U.S. equities rallied Thursday for the second day in a row even after the latest GDP showed a second-straight contraction, as investors bet the economic downturn would soon cause the Federal Reserve to end its aggressive hiking campaign.
The Dow Jones Industrial Average jumped 332.04 points, or 1%, to 32,529.63. The blue-chip index added more than 400 points in the previous session. The S&P 500 rose 1.2% to 4,072.43, and the Nasdaq Composite added nearly 1.1% to 12,162.59. All of the major averages are on pace for a winning week as well as their best month of 2022.
After a brief dip following the GDP report, investors shook off fears that the Federal Reserve’s attempts to tame surging prices would push the economy into a recession. U.S. economic growth fell 0.9% in the second quarter, the Bureau of Economic Analysis reported Thursday. The Dow Jones estimate was for a gain of 0.3%. First-quarter GDP declined by 1.6%.
“While it is certainly on the negative side of the estimates, keep in mind that a 1% decrease is relatively small and supports the idea that any recessionary environment will be mild,” Mike Loewengart, managing director of investment strategy for E-Trade, said of the GDP report.
“The Fed has been clear that controlling inflation is its top priority so it’s unlikely it will change course due to another negative quarter, although today’s report may seem contradictory to Powell’s recession comments yesterday,” he added. “The market has been rallying in July so don’t be surprised to see the realities of the challenges that lie ahead set in for investors.”
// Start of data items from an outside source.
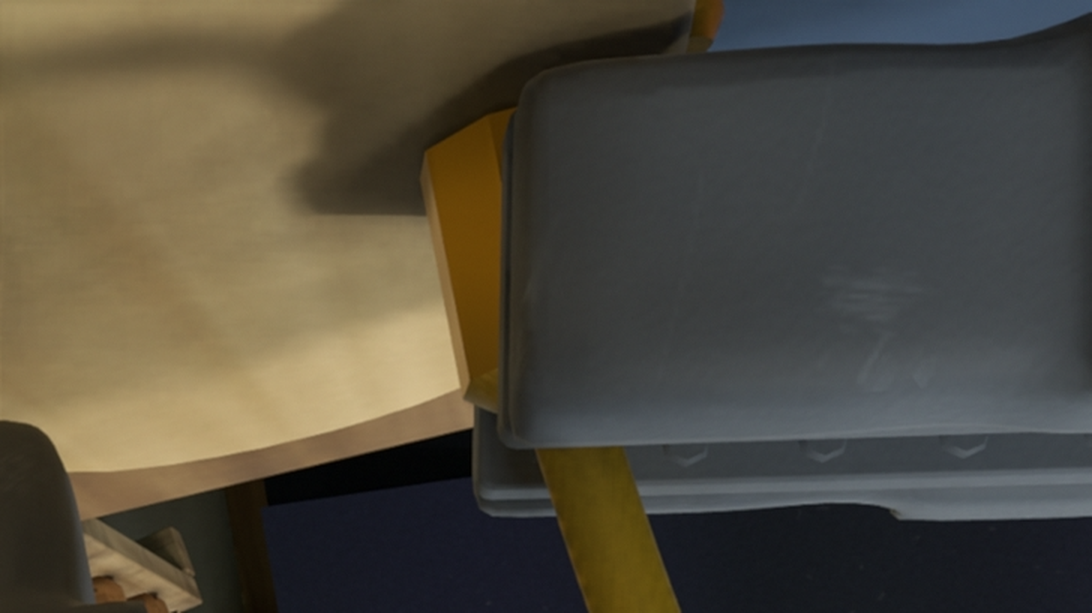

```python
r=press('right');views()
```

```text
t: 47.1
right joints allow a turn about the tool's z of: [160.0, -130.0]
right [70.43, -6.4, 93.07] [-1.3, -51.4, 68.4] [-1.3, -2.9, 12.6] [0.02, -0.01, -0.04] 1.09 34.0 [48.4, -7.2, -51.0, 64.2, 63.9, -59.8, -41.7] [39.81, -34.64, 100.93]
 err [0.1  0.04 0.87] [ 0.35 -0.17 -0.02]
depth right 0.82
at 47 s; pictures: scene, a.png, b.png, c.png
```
Many characterize a recession as having two back-to-back negative quarters of economic growth. It’s more nuanced than that. The National Bureau of Economic Research, the official arbiter of recessions, considers several additional factors.
The moves follow a broad-based rally that came in the previous session after the Fed hiked interest rates by 0.75 percentage point for the second consecutive time to fight inflation, and investors bet on whether the central bank could halt surging prices without pushing the economy into a recession.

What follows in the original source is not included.